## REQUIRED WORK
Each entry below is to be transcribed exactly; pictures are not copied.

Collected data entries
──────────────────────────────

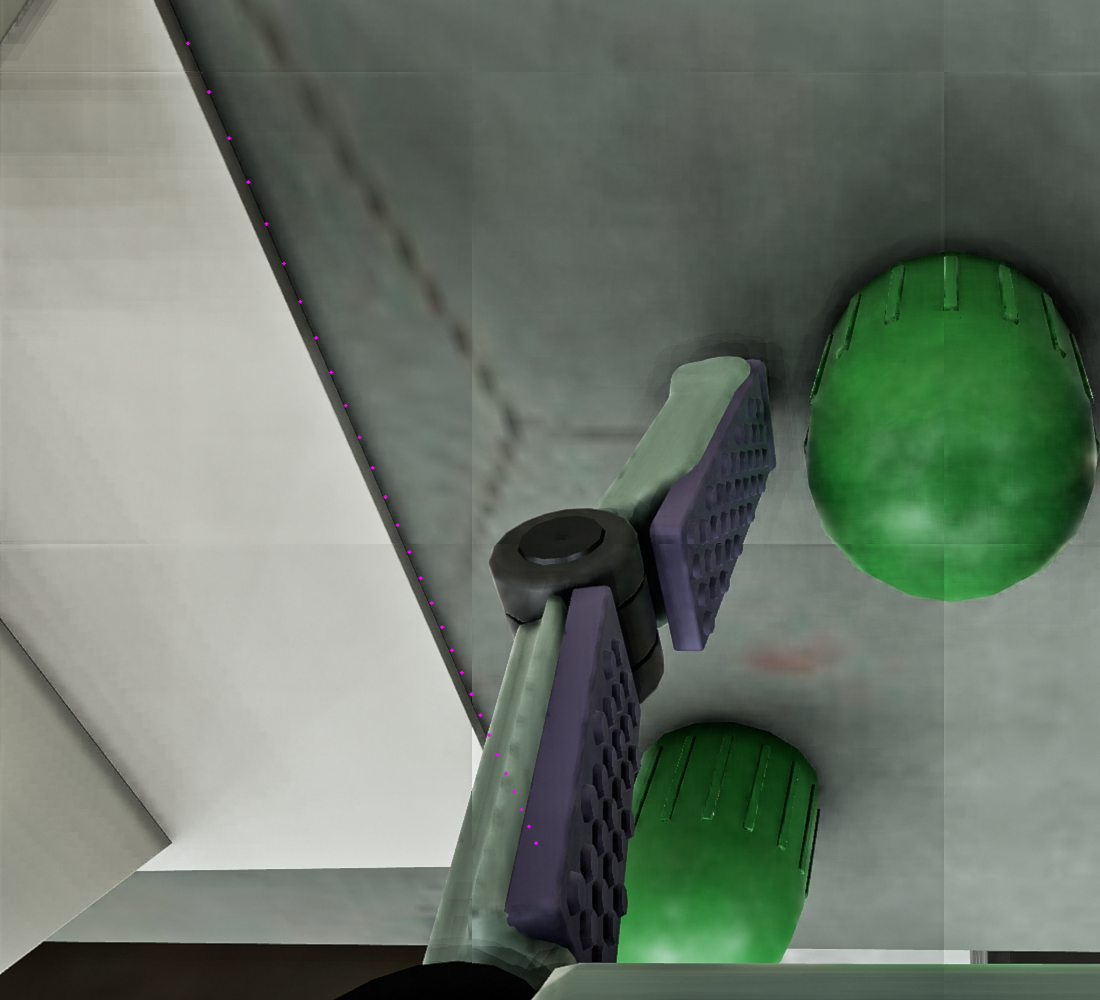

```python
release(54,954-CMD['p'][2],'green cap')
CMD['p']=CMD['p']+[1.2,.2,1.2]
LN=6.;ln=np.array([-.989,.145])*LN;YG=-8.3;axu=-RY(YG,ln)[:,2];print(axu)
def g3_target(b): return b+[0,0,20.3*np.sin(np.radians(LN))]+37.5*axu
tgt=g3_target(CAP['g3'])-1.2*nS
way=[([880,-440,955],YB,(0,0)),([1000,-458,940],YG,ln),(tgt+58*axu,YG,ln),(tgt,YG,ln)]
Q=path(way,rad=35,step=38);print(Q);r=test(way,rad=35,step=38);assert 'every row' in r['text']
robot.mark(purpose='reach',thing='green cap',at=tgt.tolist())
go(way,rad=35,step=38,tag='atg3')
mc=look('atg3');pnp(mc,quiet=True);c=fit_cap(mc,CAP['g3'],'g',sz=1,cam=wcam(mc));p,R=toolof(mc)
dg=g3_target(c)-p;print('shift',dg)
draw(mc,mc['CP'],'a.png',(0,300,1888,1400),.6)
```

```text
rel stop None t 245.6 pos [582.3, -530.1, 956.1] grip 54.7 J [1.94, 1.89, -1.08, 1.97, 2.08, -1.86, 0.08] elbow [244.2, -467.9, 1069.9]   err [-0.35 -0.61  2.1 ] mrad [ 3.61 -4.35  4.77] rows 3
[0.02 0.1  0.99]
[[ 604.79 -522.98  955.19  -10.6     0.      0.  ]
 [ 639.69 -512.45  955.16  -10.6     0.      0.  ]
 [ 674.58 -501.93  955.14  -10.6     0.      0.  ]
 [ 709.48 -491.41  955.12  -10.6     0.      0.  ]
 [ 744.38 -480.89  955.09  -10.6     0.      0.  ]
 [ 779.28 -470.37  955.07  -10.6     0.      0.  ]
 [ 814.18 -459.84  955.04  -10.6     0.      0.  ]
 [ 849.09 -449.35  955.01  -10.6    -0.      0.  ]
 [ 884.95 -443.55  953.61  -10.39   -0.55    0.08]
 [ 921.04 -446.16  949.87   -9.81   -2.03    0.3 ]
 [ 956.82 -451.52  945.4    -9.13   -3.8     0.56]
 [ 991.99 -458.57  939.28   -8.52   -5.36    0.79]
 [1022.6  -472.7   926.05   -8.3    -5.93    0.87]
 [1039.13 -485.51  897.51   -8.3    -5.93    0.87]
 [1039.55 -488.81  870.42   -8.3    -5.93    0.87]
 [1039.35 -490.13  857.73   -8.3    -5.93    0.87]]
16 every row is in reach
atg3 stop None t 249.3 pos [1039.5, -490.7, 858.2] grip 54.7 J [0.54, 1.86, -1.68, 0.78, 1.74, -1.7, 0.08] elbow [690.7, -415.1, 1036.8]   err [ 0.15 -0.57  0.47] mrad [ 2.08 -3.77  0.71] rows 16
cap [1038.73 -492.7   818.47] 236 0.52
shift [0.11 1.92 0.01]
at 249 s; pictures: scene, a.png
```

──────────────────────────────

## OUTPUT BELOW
```python
release(54,954-CMD['p'][2],'green cap')
CMD['p']=CMD['p']+[1.2,.2,1.2]
LN=6.;ln=np.array([-.989,.145])*LN;YG=-8.3;axu=-RY(YG,ln)[:,2];print(axu)
def g3_target(b): return b+[0,0,20.3*np.sin(np.radians(LN))]+37.5*axu
tgt=g3_target(CAP['g3'])-1.2*nS
way=[([880,-440,955],YB,(0,0)),([1000,-458,940],YG,ln),(tgt+58*axu,YG,ln),(tgt,YG,ln)]
Q=path(way,rad=35,step=38);print(Q);r=test(way,rad=35,step=38);assert 'every row' in r['text']
robot.mark(purpose='reach',thing='green cap',at=tgt.tolist())
go(way,rad=35,step=38,tag='atg3')
mc=look('atg3');pnp(mc,quiet=True);c=fit_cap(mc,CAP['g3'],'g',sz=1,cam=wcam(mc));p,R=toolof(mc)
dg=g3_target(c)-p;print('shift',dg)
draw(mc,mc['CP'],'a.png',(0,300,1888,1400),.6)
```

```text
rel stop None t 245.6 pos [582.3, -530.1, 956.1] grip 54.7 J [1.94, 1.89, -1.08, 1.97, 2.08, -1.86, 0.08] elbow [244.2, -467.9, 1069.9]   err [-0.35 -0.61  2.1 ] mrad [ 3.61 -4.35  4.77] rows 3
[0.02 0.1  0.99]
[[ 604.79 -522.98  955.19  -10.6     0.      0.  ]
 [ 639.69 -512.45  955.16  -10.6     0.      0.  ]
 [ 674.58 -501.93  955.14  -10.6     0.      0.  ]
 [ 709.48 -491.41  955.12  -10.6     0.      0.  ]
 [ 744.38 -480.89  955.09  -10.6     0.      0.  ]
 [ 779.28 -470.37  955.07  -10.6     0.      0.  ]
 [ 814.18 -459.84  955.04  -10.6     0.      0.  ]
 [ 849.09 -449.35  955.01  -10.6    -0.      0.  ]
 [ 884.95 -443.55  953.61  -10.39   -0.55    0.08]
 [ 921.04 -446.16  949.87   -9.81   -2.03    0.3 ]
 [ 956.82 -451.52  945.4    -9.13   -3.8     0.56]
 [ 991.99 -458.57  939.28   -8.52   -5.36    0.79]
 [1022.6  -472.7   926.05   -8.3    -5.93    0.87]
 [1039.13 -485.51  897.51   -8.3    -5.93    0.87]
 [1039.55 -488.81  870.42   -8.3    -5.93    0.87]
 [1039.35 -490.13  857.73   -8.3    -5.93    0.87]]
16 every row is in reach
atg3 stop None t 249.3 pos [1039.5, -490.7, 858.2] grip 54.7 J [0.54, 1.86, -1.68, 0.78, 1.74, -1.7, 0.08] elbow [690.7, -415.1, 1036.8]   err [ 0.15 -0.57  0.47] mrad [ 2.08 -3.77  0.71] rows 16
cap [1038.73 -492.7   818.47] 236 0.52
shift [0.11 1.92 0.01]
at 249 s; pictures: scene, a.png
```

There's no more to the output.